Ouch; that’s a grim picture. Lastodon has zero sympathy for commercial real estate:
Good. Feel the “hand of the free market” at last throttling the antiquated obese market that is business property.
As automation and communication improves, so should corporate policy restructure and reform into the most efficient system. Dragging people across the country every day and filling the air with burnt dinosaur just because the old people in power can’t figure out how to adapt is pathetic. New management styles are needed that incentivise … results over … presence.
Why not convert unused office space into homes? devslash0 has reasons:
Commercial buildings … never make great homes. Despite conversions, they are left with large windows, high-ceilings and poor insulation which makes them ridiculously expensive to run. They also suffer from noise issues … because partition walls are usually really thin. … It’s also very difficult to make such conversions meet [fire] safety standards.
2. DoD Cloud Awarded to AWS, Google, Microsoft and Oracle
The Joint Warfighter Cloud Capability (JWCC) contract has been split four ways. The Pentagon has $9 billion to share among the big three—and Oracle, for some reason.
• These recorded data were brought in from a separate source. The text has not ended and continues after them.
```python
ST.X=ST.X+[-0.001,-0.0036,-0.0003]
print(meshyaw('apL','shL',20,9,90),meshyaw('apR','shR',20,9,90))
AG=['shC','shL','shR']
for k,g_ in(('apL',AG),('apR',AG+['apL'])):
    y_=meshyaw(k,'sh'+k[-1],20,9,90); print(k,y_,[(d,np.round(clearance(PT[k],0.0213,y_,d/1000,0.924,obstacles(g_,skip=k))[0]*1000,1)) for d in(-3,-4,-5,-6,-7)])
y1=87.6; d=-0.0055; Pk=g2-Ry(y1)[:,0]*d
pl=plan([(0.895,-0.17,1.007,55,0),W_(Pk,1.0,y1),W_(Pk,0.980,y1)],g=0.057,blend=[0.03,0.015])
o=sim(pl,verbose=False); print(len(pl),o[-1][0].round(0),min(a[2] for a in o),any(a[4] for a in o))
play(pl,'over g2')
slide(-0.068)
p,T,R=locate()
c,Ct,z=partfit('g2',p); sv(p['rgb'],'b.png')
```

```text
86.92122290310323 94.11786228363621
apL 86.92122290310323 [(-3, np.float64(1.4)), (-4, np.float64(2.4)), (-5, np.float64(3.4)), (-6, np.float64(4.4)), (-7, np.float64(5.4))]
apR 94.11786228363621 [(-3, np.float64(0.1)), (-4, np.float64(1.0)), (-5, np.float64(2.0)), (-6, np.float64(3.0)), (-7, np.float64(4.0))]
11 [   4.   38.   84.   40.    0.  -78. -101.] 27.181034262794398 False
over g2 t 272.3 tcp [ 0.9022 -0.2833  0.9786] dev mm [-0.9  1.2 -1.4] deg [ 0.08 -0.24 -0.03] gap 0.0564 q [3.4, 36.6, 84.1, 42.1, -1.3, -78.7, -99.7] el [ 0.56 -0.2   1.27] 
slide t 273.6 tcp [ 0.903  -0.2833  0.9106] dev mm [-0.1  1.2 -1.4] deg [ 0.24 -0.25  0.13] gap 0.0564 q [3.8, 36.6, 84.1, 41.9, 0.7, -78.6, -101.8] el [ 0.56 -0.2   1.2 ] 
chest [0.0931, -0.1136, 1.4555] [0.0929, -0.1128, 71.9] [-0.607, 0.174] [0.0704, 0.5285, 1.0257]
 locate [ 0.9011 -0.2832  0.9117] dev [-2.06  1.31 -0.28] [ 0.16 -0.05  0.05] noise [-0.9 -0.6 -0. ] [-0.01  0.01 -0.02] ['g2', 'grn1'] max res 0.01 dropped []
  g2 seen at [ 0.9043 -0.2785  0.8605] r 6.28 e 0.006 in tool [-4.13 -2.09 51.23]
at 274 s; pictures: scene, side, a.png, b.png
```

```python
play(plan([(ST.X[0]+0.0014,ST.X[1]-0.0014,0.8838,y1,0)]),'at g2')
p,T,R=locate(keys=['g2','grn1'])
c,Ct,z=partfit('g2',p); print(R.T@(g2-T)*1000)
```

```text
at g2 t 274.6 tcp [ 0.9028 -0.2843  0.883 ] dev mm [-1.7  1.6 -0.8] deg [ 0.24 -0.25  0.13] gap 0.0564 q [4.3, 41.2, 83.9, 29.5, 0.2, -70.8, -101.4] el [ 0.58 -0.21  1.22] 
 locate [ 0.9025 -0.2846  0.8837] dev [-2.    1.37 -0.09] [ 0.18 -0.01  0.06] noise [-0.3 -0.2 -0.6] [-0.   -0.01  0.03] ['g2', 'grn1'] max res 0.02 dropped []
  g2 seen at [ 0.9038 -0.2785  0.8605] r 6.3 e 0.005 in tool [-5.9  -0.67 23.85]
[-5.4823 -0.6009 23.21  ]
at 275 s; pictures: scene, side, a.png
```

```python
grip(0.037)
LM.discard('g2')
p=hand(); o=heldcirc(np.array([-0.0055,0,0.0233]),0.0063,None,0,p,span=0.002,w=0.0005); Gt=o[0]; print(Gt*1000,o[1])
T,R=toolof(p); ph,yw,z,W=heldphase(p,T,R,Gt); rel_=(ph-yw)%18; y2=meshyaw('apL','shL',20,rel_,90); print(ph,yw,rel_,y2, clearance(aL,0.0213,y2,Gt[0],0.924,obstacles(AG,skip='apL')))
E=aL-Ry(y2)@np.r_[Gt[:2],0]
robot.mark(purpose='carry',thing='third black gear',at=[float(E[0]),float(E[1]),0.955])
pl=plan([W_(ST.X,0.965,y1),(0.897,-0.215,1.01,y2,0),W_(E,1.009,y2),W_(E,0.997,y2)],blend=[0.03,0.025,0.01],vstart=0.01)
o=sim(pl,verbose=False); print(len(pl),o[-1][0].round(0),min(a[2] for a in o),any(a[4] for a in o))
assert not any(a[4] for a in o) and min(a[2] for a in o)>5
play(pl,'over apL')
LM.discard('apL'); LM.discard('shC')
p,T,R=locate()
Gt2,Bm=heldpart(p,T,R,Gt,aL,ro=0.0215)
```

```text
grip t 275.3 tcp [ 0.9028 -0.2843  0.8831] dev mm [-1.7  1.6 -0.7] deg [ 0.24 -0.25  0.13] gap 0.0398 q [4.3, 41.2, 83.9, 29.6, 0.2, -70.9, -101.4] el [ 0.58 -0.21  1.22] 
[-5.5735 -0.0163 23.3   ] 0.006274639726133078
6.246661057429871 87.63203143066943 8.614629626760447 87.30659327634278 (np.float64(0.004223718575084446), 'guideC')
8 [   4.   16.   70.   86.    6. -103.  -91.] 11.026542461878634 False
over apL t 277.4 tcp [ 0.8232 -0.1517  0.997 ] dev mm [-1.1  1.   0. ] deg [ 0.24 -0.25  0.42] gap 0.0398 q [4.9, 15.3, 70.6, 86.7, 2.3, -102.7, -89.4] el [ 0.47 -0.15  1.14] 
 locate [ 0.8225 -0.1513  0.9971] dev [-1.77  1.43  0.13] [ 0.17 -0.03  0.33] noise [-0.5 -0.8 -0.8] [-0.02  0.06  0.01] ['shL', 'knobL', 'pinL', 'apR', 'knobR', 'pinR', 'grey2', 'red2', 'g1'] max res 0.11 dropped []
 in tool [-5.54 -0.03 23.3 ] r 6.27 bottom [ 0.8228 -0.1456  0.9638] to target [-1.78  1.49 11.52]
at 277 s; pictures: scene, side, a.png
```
Analysis: Return of the JEDI
From the sublime to the ridiculous: The previous JEDI contract was criticized for having a single source. It’s hard to see how having four vendors could make things better.
Tara Copp and Matt O’Brien: Pentagon splits $9 billion cloud contract
“Improve the Pentagon’s bargaining position”
Google, Oracle, Microsoft and Amazon will share in the Pentagon’s $9 billion contract to build its cloud computing network. [JWCC] is envisioned to provide access to unclassified, secret and top-secret data to military personnel all over the globe … with a total estimated completion date of June 2028.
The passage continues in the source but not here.